Emergencies at Sea – Practicing What Can’t be Practiced
Standing on the bridge wing of a container ship years ago, a captain was telling me all about the Williamson Turn and how effective it was at putting his massive ship on a line straight back from whence it came. He practices them at every man overboard (MOB) drill on his vessel (and logs the training, thank you) and seemed very pleased with himself and his crew’s ability to find find me should I fall overboard. Laying out the details of his MOB procedures, he got to the part where a mate would release the smoke float and life ring from the bridge wing.
“Let try it,” I said. Grabbing the ring to prevent it from falling , “Pull the pin.” I’d been looking at the release mechanism – a simple pin through the bulwark at the end of the bridge wing – and wondered how easily the ring would fall. With a confidence in his stride, the third mate walked past his skipper and grabbed hold of the red handle. “I’ve got the ring, don’t worry,” – then he gave it a twist and pull.
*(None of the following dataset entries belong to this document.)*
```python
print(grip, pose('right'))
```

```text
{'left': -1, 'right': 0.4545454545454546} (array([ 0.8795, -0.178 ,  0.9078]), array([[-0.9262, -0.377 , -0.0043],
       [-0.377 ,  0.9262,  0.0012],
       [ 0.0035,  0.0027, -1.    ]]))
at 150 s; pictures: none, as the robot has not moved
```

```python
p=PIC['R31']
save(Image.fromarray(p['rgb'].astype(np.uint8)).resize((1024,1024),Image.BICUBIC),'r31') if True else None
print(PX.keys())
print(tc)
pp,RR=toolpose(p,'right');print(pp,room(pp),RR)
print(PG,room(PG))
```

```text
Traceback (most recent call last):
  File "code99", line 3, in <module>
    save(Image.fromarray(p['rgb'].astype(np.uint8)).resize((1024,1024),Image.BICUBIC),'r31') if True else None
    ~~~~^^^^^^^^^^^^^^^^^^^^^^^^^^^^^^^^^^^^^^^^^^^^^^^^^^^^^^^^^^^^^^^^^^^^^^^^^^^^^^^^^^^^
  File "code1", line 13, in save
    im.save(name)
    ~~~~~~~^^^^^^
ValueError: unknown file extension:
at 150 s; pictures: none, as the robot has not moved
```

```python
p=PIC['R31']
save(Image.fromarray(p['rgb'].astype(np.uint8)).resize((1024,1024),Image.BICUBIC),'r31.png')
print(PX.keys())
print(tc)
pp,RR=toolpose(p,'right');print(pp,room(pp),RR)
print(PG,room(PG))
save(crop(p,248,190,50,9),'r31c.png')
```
Nothing – nothing happened. The pin was stuck, enlarged by too many coats of paint and expanding corrosion. A full minute and thirty-eight seconds later, after desperate grunting and twisting, he got the pin out. The captain just looked at me and said, “You’re kidding me.” (though he used a different word than kidding – I was feeling his pain.)
“Now do we start that turn,” I asked? Oddly, I was the only one smiling.
Right now, many of you are thinking “lack of maintenance,” but that wasn’t the problem. I believe it was cause by a lack of practice. Until I said “Let’s try it.” the idea of pulling that pin during every MOB had never occurred to them. It was always done as a simulation. The idea of the gravity-dropped life ring deployed by a simple pin pull is so simple, that nobody thinks to practice it. They hadn’t violated any rules or established maintenance practices. The ring was just replaced a few months prior. But how often do you pull that pin? Why would you?
Of all the tools that mariners use at sea, the things they may need the most are used the least. Survival gear and rescue equipment – basically everything in the LSA Code – is stuff you really need when you need it, but rarely get the chance to use. It doesn’t necessarily have to be that way. Lowering and running of the lifeboats happens enough I suppose, sure; but when was the last time all hands fired off a flare, lit off the EPIRB, or….deployed the smoke float and life ring from the bridge wing? They aren’t always things you can do all the way, but those first steps can usually be practiced at any time – scheduled or not – making everyone a little safer and more informed about their use.
How is the spring behind your EPIRB cradle? You can remove that thing and re-cradle it anytime you want. Why would you? So you can be really good at removing it for one, and also because you get to know how the spring behind the cradle looks. Don’t just walk by the pyro locker on the way back to the bridge: open it up. pull out a parachute flare – check out it’s condition – and read the instructions. Why? Well besides the obvious, you get to see that the instruction label is still even there and legible; an important feature of the device if you ask me. And don’t even pretend that all hands can use that line throwing device.
I believe two things about handling survival equipment during an emergency –
1. It is always tougher than it may seem; and
2. It is not something you want to do for the first time (or second or third) during an actual emergency.
You don’t always have to go all the way to full use of the gear to make things better. But why not do what you can when you can? The entire crew is wearing a Type I PFD during a drill, yes? Do they turn on the light? Will all the lights work?
There is only one way to find out, and it’s free. Lots of stuff on your boat is like that. So consider doing more than just walking by the emergency stuff. Do more than simulate when you can. Open the fire extinguisher box to see how easily or not it opens. Removed the cap on the tube containing the fire plan – that is the only way to make sure it’s in there. And, for the sake of anyone who might fall overboard, hold onto the ring and pull that pin.
What other things can be done without being completely done aboard your vessel? Because, going through some of the motions is better than going through none of them at all.